O vereador Auciélio Lima da Silva (PP), conhecido como “Baixinho Baiano”, foi condenado a mais de seis anos de prisão por lesão corporal e ameaça contra a própria esposa, em um caso de violência doméstica ocorrido entre o fim de 2023 e 2024. As agressões foram registradas em vídeo pela vítima e agora vêm a público.
As imagens, que integram o processo judicial, mostram o casal dentro de um carro. No vídeo, o parlamentar aparece exaltado, aparentemente sob efeito de álcool, xingando a esposa, puxando o cabelo dela e fazendo ameaças. Em um dos trechos, ele a acusa de traição enquanto a obriga a olhar para ele.
Em outra gravação, a mulher aparece chorando e implorando para não ser agredida, enquanto nega as acusações feitas pelo companheiro. As cenas evidenciam episódios de violência física e psicológica.
Na decisão, a juíza responsável destacou que os vídeos comprovam o comportamento agressivo do réu e apontam que ele utilizava sua posição para intimidar a vítima e mantê-la em silêncio. A sentença fixou pena de seis anos, dez meses e oito dias de prisão em regime inicial fechado.

O caso começou a ser investigado em maio de 2024, após a Polícia Civil ter acesso aos vídeos por meio de denúncia. As imagens, gravadas em dezembro de 2023, chegaram a circular nas redes sociais.

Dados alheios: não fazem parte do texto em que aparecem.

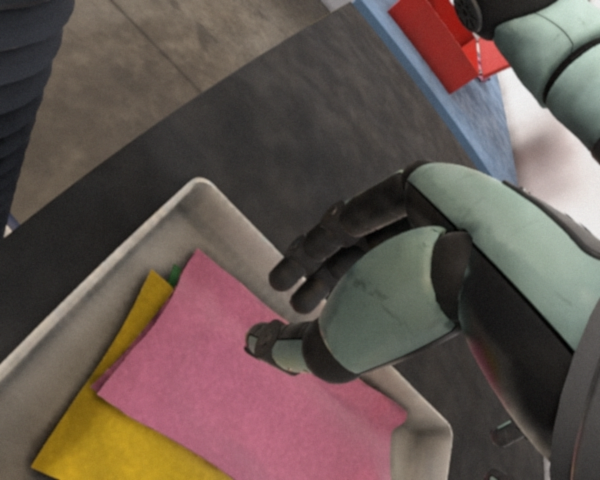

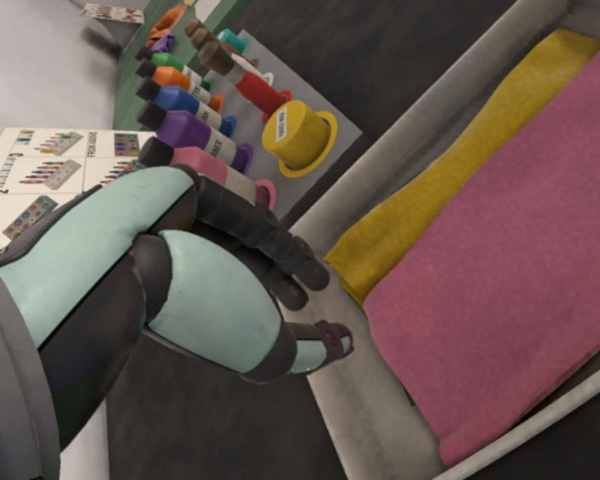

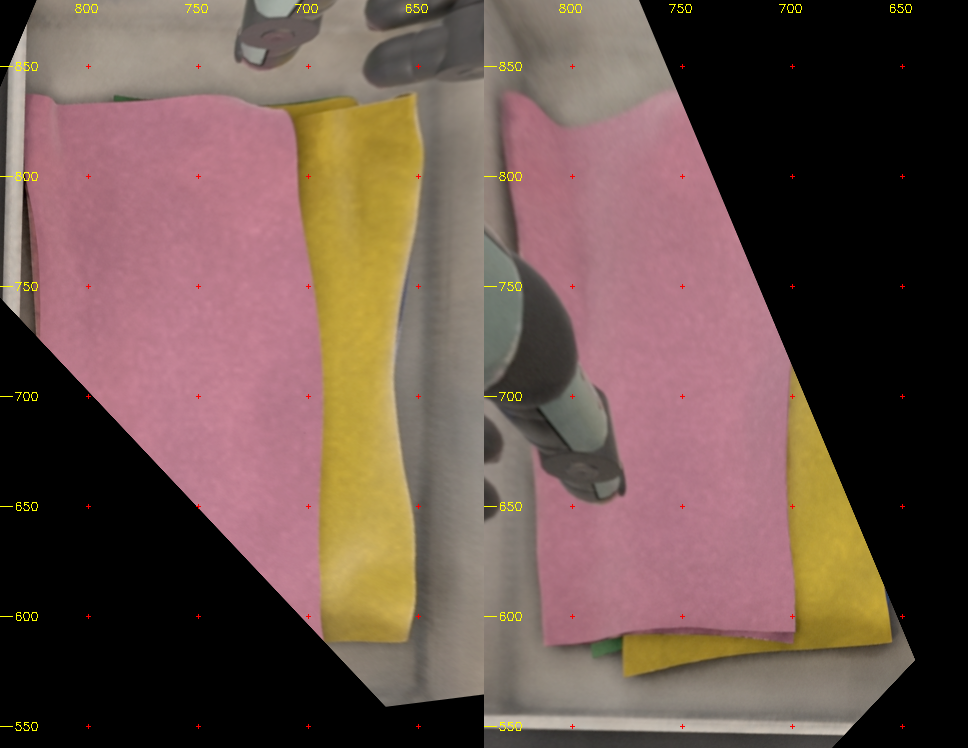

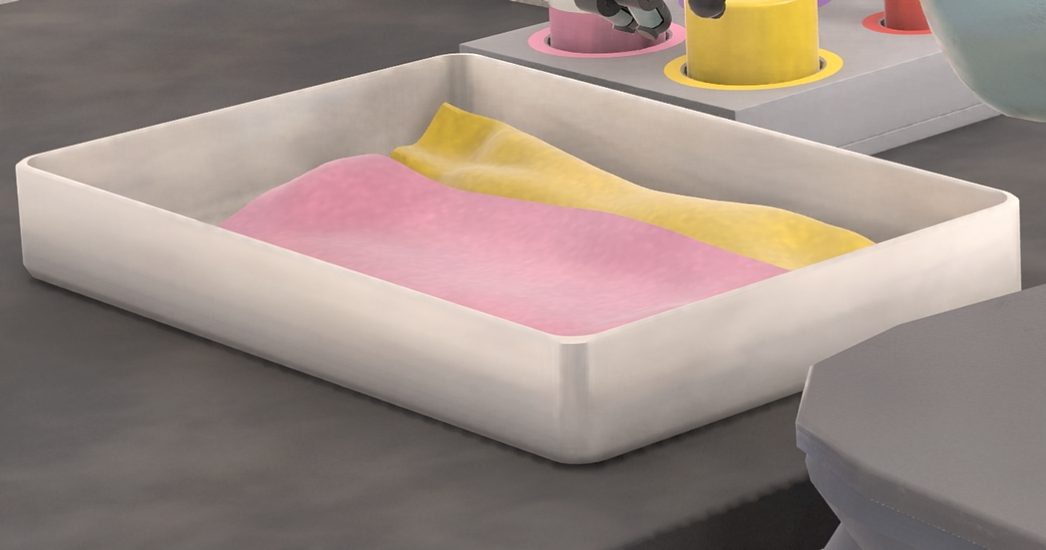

De acordo com o processo, na mesma época das agressões, a vítima procurou atendimento na Unidade Mista de Saúde de Porto Walter. Testemunhas relataram que ela apresentava sinais de estresse após conflitos com o companheiro e teria sofrido um tapa na cabeça.
O médico que atendeu a mulher afirmou ter suspeitado de traumatismo craniano leve, mantendo a vítima em observação por cerca de seis horas para avaliação. Apesar disso, em depoimento à polícia, ela negou ter sido agredida e disse que passou mal durante um passeio com a família.
Em novembro de 2024, o vereador foi indiciado por violência doméstica. Dois meses depois, o Ministério Público do Acre ofereceu denúncia, que foi aceita pela Justiça em fevereiro de 2025. O processo seguiu com audiências realizadas ao longo do ano e teve julgamento concluído em janeiro de 2026.
A defesa do parlamentar afirma que ele é inocente e que a decisão é de primeira instância, ainda passível de recurso. Segundo o vereador, as imagens teriam sido gravadas para que ele próprio assistisse após discussões, e não refletiriam a realidade dos fatos. Ele também declarou que continua vivendo com a esposa.
A Câmara Municipal informou, por meio de nota, que o caso ainda não tem decisão definitiva e que, conforme a Constituição, prevalece o princípio da presunção de inocência. A Casa destacou ainda que qualquer medida em relação ao mandato depende do trânsito em julgado da sentença.
Até o momento, o vereador não foi preso, e a defesa solicitou o direito de recorrer em liberdade, o que foi negado pela Justiça.